A Fall for Arts Festival for Roosevelt Island this year grew increasingly unlikely as prior years’ planning and calls for artists’ dates went by without notice. On RIOC’s outdated website, one page suggests “September 24th, TBC.” But we assume that TBC means “To Be Confirmed,” and it hasn’t been.
by David Stone
The Roosevelt Island Daily News

Community-based public art events are popular across the U.S. and Europe. Think about block parties with an artistic bent or painting murals on buildings. They matter because they bring people together and often create a sense of community pride.
Roosevelt Island has had its Fall for Arts Festival for 17 years. It’s one of the events that helped define it as a destination, differentiating us from Manhattan with its own culture and style. It filled Island parks with teams painting themed murals on the first autumn weekend.
But now, it seems, the Fall for Arts Festival is in jeopardy.
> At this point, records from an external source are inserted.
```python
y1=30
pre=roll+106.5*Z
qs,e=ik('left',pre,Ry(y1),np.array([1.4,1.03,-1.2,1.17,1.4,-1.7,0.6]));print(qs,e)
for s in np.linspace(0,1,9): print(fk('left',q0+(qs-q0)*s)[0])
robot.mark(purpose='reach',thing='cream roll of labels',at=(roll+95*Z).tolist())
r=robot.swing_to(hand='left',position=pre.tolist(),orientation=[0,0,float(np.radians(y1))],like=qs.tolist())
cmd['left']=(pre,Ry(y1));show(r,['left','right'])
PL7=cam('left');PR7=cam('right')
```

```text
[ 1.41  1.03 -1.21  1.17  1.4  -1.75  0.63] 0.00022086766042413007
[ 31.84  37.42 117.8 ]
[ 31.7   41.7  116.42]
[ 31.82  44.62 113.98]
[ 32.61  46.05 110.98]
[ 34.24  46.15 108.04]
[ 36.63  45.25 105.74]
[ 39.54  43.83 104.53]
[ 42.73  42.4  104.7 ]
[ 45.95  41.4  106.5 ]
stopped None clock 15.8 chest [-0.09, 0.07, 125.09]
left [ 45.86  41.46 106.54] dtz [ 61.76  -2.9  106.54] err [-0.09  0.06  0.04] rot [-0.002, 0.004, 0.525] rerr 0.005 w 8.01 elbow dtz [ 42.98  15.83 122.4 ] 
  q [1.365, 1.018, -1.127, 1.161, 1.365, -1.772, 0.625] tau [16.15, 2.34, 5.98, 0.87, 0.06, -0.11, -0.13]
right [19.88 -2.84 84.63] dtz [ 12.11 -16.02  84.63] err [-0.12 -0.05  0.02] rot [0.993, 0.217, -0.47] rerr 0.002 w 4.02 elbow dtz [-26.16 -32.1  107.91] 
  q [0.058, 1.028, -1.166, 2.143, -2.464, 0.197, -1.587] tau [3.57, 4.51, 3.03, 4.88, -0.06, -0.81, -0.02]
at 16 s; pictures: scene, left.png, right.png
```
After RIOC President/CEO Shelton J. Haynes fired the Community Relations staff in full within the last year, there are no signs of any development, and other annual events have shrunk.
Erica Spencer-EL, who spearheaded Fall for Arts for over a decade, was fired the day after a whistleblower complaint criticizing Haynes in the strongest language was released. Others in her department, Jessica Cerone and Amy Smith, followed.
Suspicions rose about retaliation firings. Firings and abrupt departures of staff prompted enough lawsuits under Haynes that the insurance company protecting RIOC from damages refused to renew the policy at any price.

The Fall for Arts Festival requires significant planning. Calls for artists go out in September with a theme and inventory of promised supplies.
Why No Fall for Arts Festival in 2022?
If there is no event this year, the likely cause will be that, after a number of unexplained dismissals of senior and key employees, not enough talent, energy or commitment is left.
This year, so far, Haynes’s staff put together a relatively lifeless Roosevelt Island Day, absent the petting zoos, bounce houses and community concerts of previous years. National Night Out was so lightly attended that RIOC did not include crowd photos on its Facebook Page. Crowd photos are hard when there isn’t any to record.
But with a Fall for Arts cancelation – really something more like a lapse – Haynes would score a new high in lows for the bunkered state agency.
RIOC has only the slightest interaction with the community and has not answered media inquiries in over a year. So, we cannot report on their position. We’ll update you, though, when and if anything happens with Fall for Arts 2022.